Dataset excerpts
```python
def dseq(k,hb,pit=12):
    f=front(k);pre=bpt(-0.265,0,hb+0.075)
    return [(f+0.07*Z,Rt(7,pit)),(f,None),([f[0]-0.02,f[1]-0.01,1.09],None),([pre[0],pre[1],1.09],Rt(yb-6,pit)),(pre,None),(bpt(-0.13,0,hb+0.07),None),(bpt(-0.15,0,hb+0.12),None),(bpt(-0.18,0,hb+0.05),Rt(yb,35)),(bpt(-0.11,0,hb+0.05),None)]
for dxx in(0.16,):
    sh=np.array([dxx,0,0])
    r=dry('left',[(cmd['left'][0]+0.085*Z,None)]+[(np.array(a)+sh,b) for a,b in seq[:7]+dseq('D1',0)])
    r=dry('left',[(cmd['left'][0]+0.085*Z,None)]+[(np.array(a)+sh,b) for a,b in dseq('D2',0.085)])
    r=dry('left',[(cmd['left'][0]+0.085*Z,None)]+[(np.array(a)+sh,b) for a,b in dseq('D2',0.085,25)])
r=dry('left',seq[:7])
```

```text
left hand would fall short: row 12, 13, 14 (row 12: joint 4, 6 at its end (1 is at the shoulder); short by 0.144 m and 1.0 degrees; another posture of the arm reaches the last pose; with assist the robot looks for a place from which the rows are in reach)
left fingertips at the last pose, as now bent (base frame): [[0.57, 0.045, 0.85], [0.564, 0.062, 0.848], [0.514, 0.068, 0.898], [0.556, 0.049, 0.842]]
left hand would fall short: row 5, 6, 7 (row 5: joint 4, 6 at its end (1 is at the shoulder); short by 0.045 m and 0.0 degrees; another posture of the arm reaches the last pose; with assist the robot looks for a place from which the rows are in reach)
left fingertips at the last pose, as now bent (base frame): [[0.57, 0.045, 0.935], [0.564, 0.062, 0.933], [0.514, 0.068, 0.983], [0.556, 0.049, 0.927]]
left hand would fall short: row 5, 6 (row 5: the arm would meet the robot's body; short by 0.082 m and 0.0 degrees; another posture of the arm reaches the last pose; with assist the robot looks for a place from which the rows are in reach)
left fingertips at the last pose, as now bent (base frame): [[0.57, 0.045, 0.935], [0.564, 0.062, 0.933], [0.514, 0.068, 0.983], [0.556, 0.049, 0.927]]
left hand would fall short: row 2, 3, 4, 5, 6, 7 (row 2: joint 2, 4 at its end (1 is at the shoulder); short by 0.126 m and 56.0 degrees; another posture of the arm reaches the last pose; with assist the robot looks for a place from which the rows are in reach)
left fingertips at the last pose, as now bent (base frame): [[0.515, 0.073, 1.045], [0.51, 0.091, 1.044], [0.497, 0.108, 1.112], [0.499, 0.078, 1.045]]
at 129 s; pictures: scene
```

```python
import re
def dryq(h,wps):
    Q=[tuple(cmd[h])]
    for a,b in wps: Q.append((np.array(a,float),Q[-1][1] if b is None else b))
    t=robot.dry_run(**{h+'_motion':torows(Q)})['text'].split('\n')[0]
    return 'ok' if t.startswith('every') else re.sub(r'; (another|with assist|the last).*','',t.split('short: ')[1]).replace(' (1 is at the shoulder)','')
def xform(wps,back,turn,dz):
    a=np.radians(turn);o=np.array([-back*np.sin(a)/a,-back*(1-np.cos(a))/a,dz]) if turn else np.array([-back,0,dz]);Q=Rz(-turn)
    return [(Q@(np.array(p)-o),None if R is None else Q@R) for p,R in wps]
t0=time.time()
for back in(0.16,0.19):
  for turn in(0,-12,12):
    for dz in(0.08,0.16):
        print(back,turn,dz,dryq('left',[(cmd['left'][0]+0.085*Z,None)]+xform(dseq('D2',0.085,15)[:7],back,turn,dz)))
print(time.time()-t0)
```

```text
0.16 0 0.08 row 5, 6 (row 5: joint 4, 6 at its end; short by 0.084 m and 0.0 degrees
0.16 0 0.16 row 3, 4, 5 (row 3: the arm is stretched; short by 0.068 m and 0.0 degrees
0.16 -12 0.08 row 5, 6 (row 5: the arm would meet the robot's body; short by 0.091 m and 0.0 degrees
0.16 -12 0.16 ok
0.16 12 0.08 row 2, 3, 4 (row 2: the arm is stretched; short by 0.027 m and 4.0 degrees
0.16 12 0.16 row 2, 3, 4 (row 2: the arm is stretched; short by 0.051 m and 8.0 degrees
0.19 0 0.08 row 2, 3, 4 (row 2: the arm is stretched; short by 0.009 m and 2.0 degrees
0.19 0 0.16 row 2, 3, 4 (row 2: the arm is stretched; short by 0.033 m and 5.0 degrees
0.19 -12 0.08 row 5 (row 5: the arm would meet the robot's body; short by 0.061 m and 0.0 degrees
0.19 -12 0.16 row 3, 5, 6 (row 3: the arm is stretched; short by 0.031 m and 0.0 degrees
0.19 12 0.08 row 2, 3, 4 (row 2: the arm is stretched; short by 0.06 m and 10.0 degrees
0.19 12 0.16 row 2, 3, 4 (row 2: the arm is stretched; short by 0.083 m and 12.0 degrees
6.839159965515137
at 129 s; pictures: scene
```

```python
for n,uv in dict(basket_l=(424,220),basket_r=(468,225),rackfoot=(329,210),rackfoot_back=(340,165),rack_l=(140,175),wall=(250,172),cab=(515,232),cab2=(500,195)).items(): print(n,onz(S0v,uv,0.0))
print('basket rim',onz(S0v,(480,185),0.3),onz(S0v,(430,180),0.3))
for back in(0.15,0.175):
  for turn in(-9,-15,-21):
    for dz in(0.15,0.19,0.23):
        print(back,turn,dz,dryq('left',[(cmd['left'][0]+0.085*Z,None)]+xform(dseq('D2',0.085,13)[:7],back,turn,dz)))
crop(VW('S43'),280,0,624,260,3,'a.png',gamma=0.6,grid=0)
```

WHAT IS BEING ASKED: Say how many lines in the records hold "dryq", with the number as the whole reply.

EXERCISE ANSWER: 3